Spencer Reece
Two Hospice Essays: Part One, A Call

It is strange how people seem to belong to places, especially to places where they were not born.

— Christopher Isherwood, The Berlin Stories

 

“You don’t see this often,” the chaplain said to me. On my first rounds at Hospice I entered a room: a baby, born without her brain’s frontal lobes, gurgled on her mother’s chest. The baby lived with the mother for months, much longer than the doctor expected. The baby’s face grew gravely unencumbered. We prayed over that baby every day. When the baby died, words never explained it. The mother walked out of the room, her arms slackening at her sides like old latches to a door of an abandoned house.

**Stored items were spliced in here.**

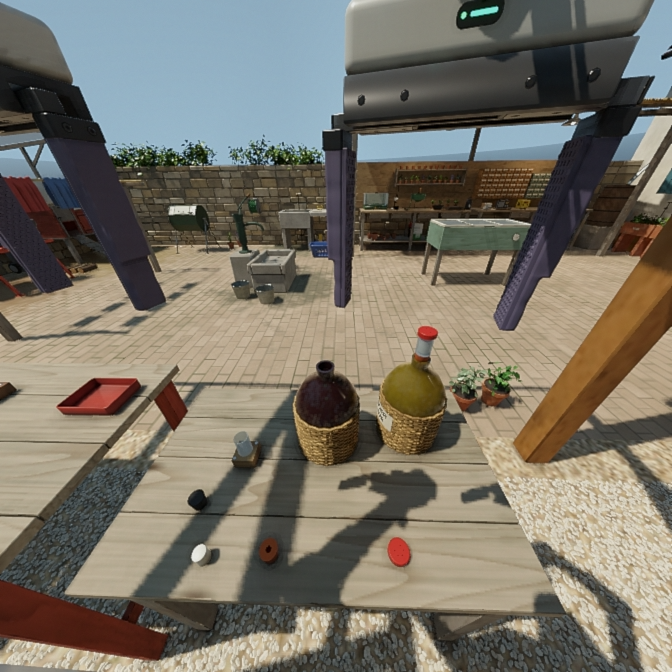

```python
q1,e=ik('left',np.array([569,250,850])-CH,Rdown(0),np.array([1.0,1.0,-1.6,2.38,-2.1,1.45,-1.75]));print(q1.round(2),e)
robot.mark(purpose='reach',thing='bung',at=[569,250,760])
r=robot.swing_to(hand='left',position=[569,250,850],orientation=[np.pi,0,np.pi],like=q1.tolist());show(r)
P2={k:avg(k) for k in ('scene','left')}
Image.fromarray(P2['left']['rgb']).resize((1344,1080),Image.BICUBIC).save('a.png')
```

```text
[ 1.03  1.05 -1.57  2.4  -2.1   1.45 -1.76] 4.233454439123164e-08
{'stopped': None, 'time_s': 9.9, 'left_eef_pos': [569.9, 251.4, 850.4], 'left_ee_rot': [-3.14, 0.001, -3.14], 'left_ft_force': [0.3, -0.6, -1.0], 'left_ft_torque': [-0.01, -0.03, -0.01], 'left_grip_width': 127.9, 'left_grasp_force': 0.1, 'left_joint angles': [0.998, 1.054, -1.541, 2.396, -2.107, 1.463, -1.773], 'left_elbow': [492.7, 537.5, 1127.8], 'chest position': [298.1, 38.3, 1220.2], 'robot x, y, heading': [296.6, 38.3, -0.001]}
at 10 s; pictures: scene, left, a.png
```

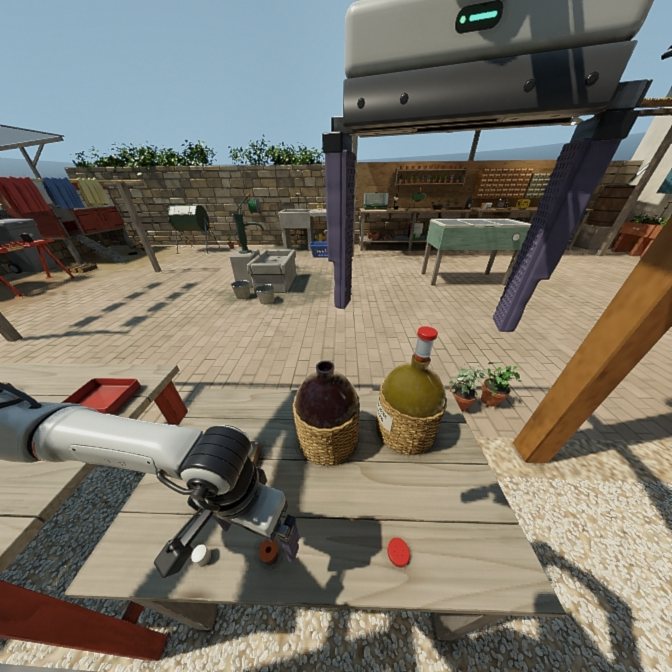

I have decided to become a priest. No light decision. Each piece of my sentence is weighted. The wild, oval-flourish of the “I,” the firm, charged, unequivocal “decided,” the blossoming, fleshy “to become,” and finally that stern, indelible object, “a priest” — all yoked together, coming out of my hand, onto a keyboard, displayed on a screen, projected outwards, by lasers, into space. Who invests in such architecture? I hammer my antique sentence on air.


Unfortunately, sentences are no longer immortal. E-mail has wrecked the intimate tenacity of handwritten sentences. A letter, breathed on, spilled on with coffee, ink-smudged, the paper torn, words crossed out, nails time. Today e-mails disappear fast as Japanese bullet trains. When Paul wrote in his letter to the Philippians, “Let the same mind be in you that was in Christ Jesus,” his ink was concrete. I am glad that sentence was saved. Nowadays, cavalier deletions crowd us. Instant messages quicken me.

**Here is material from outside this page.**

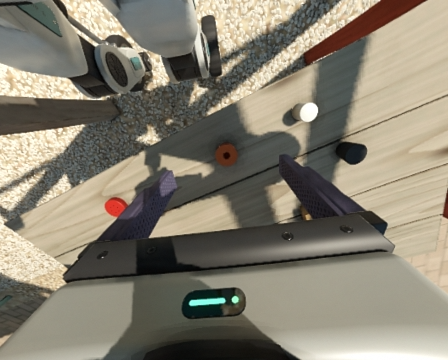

I often wonder these days if this departure from the slowly personal is affecting that fragile thing we call the spiritual world. As our glaciers melt and the lakes dry up, and Bejing’s sky is a complete ceiling of pollution so that the citizens no longer can see the moon or the stars, so too has some of the patient, ponderous care we took in communicating with each other begun to completely evaporate. Archeologists will have a harder time finding e-mails than they did the ancient Roman letter from Vindolanda.

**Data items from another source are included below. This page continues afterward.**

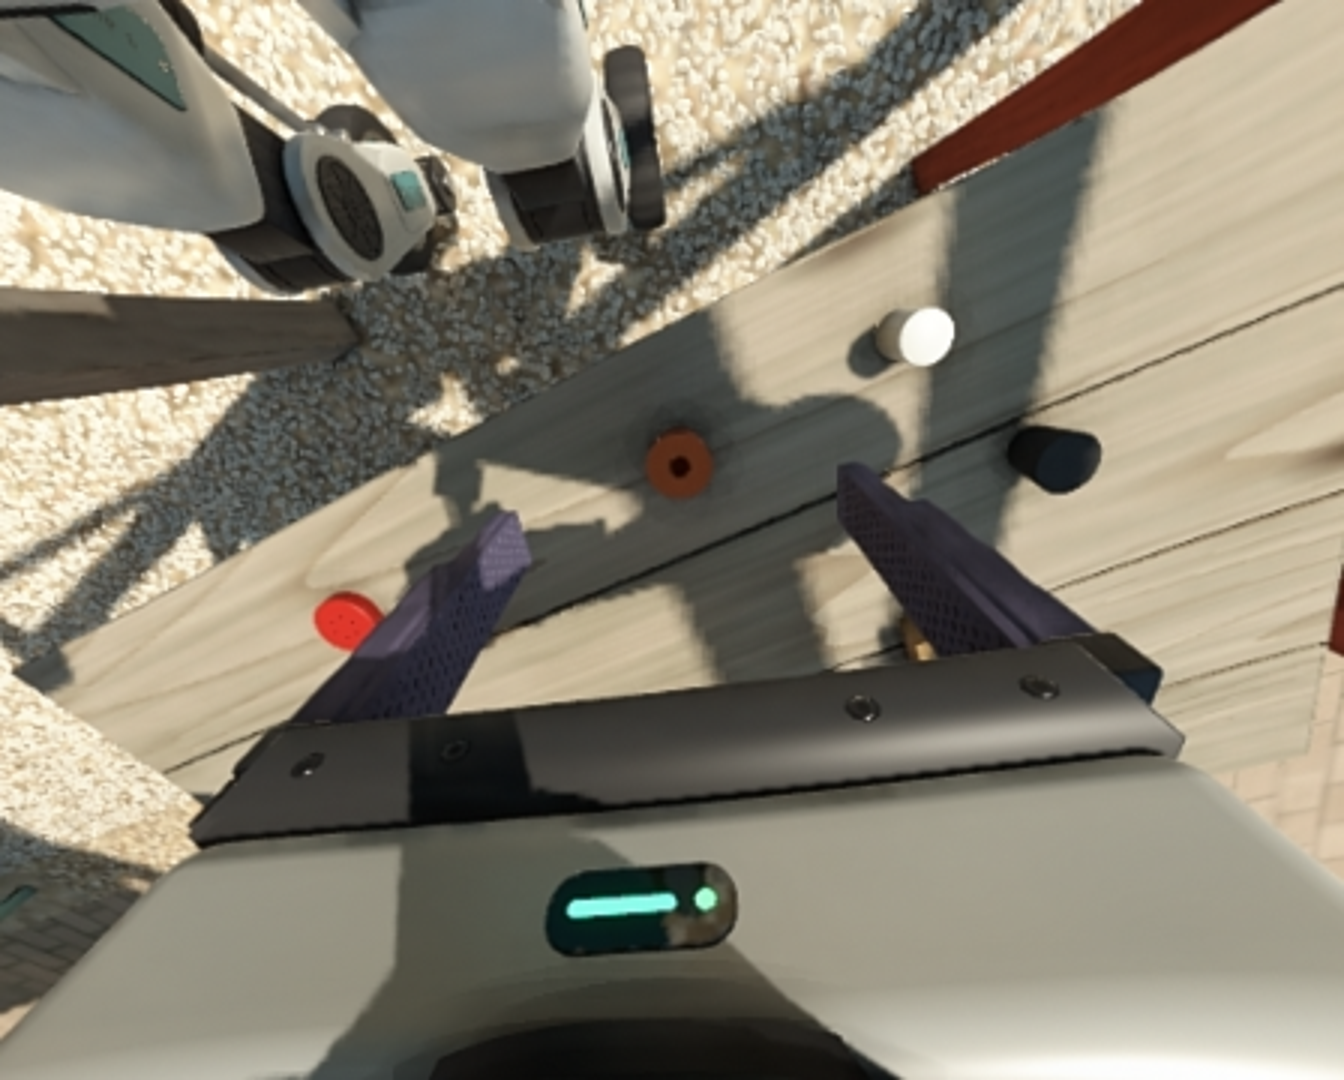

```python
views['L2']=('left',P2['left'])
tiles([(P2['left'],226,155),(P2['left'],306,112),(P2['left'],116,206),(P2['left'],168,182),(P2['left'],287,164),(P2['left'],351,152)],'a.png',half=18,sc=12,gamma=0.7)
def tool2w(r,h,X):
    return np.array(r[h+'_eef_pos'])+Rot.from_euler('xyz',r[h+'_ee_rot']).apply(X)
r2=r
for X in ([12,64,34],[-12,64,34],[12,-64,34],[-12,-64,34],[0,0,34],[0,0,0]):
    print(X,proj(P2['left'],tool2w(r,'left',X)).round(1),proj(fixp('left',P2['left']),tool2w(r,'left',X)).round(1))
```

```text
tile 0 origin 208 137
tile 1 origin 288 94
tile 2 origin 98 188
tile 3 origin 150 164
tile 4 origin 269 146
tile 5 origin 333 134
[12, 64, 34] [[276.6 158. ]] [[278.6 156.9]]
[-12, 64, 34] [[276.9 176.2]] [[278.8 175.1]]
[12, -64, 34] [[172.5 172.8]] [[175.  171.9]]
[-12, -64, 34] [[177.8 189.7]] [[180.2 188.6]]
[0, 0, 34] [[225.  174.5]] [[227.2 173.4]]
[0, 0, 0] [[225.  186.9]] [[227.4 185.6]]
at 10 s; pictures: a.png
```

No doubt, this rushed, charged atmosphere I breathe and walk through every day, is also pushing me towards the priesthood. I want to be quiet. I want to be still with others. I want to let others know Jesus loved them. If Jesus sets off alarms, I want to let people know, simply, they were loved.


I have been called. That sounds arrogant, unstable even, I know. But that is not how I mean it. I mean to express obedience and transformation. No cell-phone, answering machine or labyrinthine voice-mail system reached me. I got quiet. Through silent retreats, spiritual direction from nuns, Hospice courses, volunteering, and simply aging, I began to listen. Exiting the Tower of Babel, my message came, clear and direct. There was a tentative quality in what I heard. I think sometimes Jesus is tentative: his spirit always managing to live in both the divine and the human world, without taking sides. He commanded me in a gentle, invisible, determined way. Yes, that is better. There are those that have been put on locked units for hearing voices; conversely, the voice I heard gave me the keys. The voice I heard was coming through the patients I have been meeting. Perhaps you know of what I speak? For this is a long legacy of one whisper that came down from a horrible day on a hill.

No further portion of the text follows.